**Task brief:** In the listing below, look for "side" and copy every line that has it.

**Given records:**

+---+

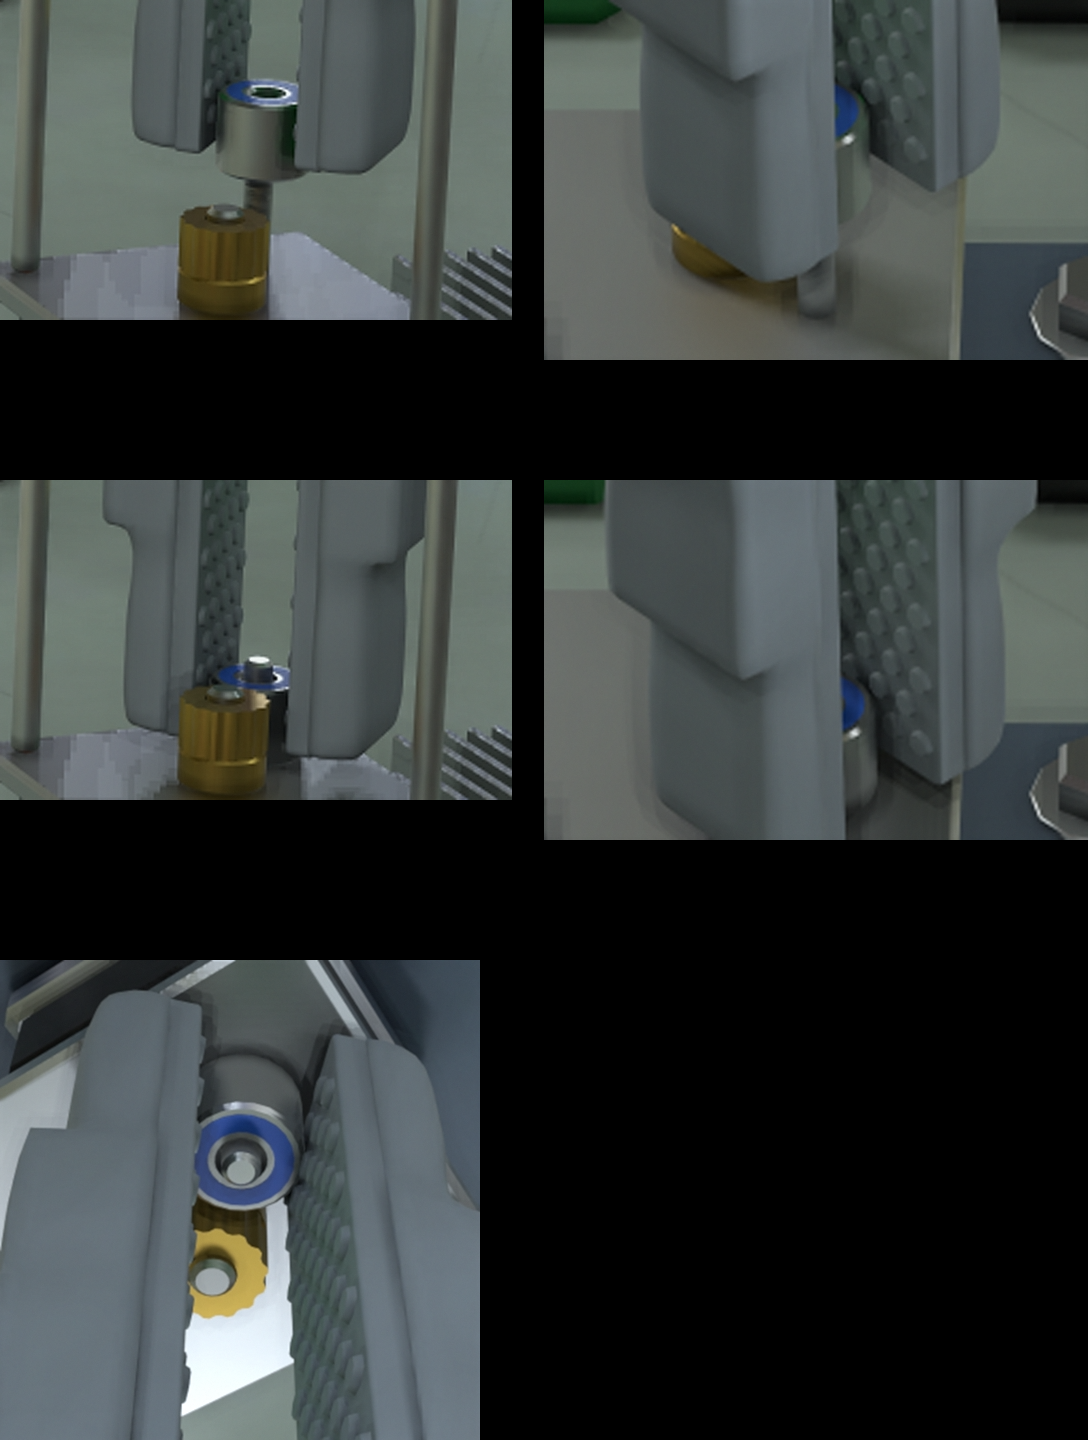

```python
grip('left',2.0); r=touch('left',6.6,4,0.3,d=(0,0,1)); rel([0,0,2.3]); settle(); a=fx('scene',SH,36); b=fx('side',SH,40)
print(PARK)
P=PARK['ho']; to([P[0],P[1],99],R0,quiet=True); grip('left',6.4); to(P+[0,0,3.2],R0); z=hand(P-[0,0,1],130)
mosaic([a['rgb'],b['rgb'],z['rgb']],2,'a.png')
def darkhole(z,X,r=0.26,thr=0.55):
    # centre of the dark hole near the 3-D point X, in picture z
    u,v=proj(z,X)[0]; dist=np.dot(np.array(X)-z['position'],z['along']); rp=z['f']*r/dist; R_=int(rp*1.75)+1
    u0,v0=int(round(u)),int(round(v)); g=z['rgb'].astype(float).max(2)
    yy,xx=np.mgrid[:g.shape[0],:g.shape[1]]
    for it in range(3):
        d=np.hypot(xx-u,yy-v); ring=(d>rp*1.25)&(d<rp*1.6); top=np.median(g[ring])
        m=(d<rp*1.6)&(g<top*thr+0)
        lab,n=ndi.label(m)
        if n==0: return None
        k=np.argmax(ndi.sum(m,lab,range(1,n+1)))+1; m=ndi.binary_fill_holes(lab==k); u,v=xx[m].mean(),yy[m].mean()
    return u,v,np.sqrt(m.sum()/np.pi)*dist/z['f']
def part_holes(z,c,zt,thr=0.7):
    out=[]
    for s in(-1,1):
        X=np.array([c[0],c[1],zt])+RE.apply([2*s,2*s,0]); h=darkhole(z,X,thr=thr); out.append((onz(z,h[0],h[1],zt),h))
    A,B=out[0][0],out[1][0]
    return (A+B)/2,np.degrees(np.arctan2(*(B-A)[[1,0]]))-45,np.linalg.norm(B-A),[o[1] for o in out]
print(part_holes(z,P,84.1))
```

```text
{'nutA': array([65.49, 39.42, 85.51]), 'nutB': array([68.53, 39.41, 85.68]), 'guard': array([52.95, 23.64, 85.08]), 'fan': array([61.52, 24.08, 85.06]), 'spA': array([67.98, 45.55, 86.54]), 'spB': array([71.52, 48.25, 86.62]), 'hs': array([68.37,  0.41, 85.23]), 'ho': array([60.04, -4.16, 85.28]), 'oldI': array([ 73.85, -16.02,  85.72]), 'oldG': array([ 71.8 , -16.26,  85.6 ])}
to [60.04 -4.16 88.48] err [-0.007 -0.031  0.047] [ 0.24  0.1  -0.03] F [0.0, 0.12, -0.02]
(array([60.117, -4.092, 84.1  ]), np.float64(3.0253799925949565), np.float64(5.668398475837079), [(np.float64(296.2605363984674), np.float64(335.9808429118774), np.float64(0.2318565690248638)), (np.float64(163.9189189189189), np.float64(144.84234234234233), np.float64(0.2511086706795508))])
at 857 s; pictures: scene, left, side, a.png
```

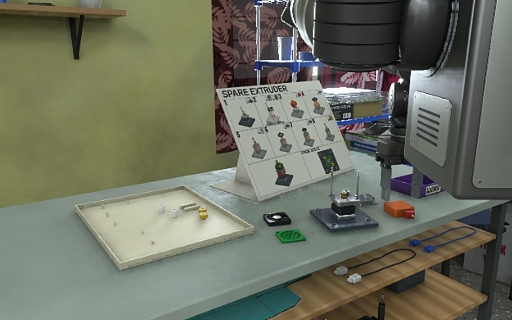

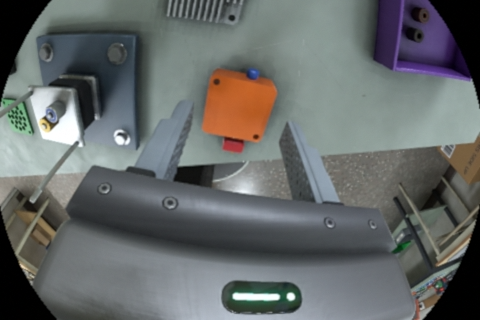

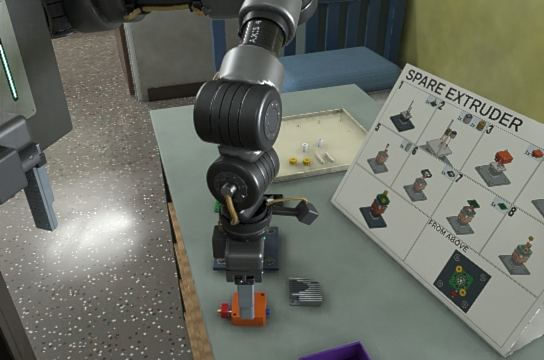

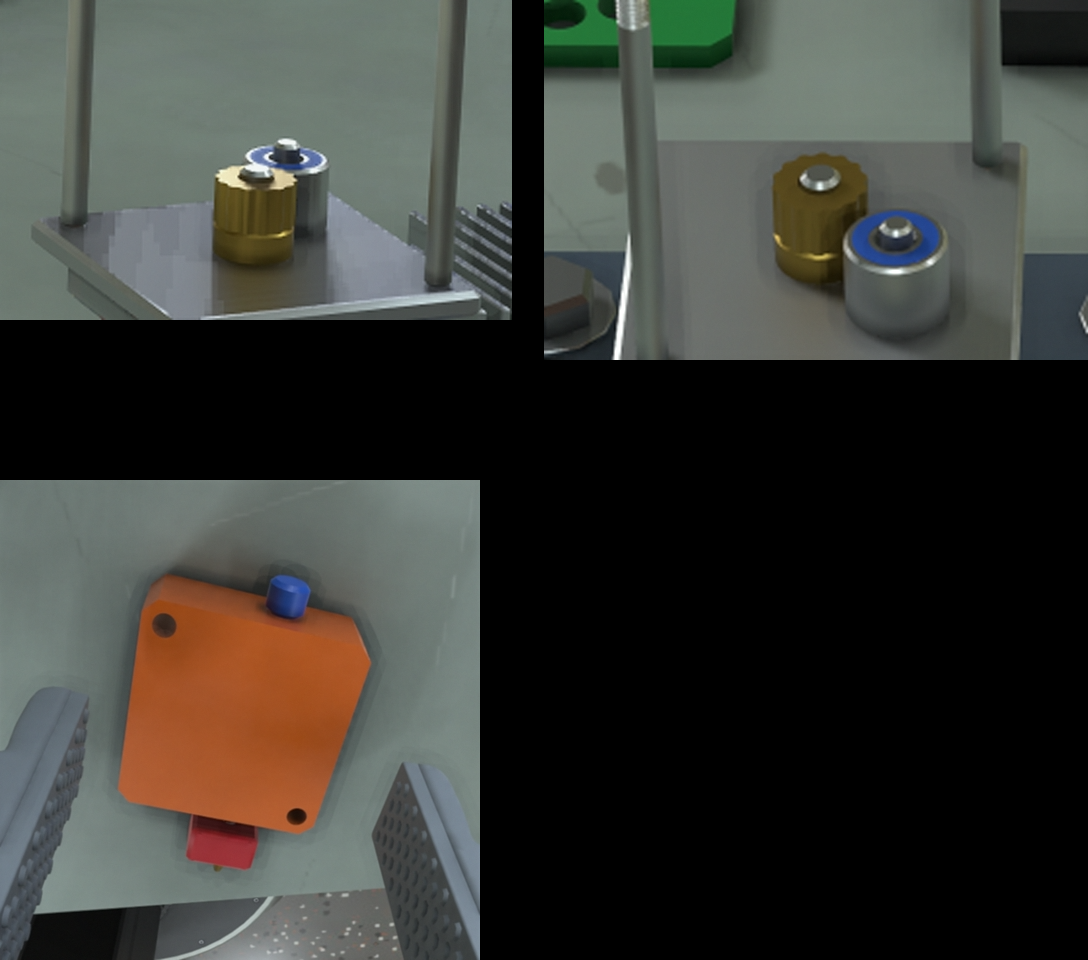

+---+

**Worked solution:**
grip('left',2.0); r=touch('left',6.6,4,0.3,d=(0,0,1)); rel([0,0,2.3]); settle(); a=fx('scene',SH,36); b=fx('side',SH,40)
at 857 s; pictures: scene, left, side, a.png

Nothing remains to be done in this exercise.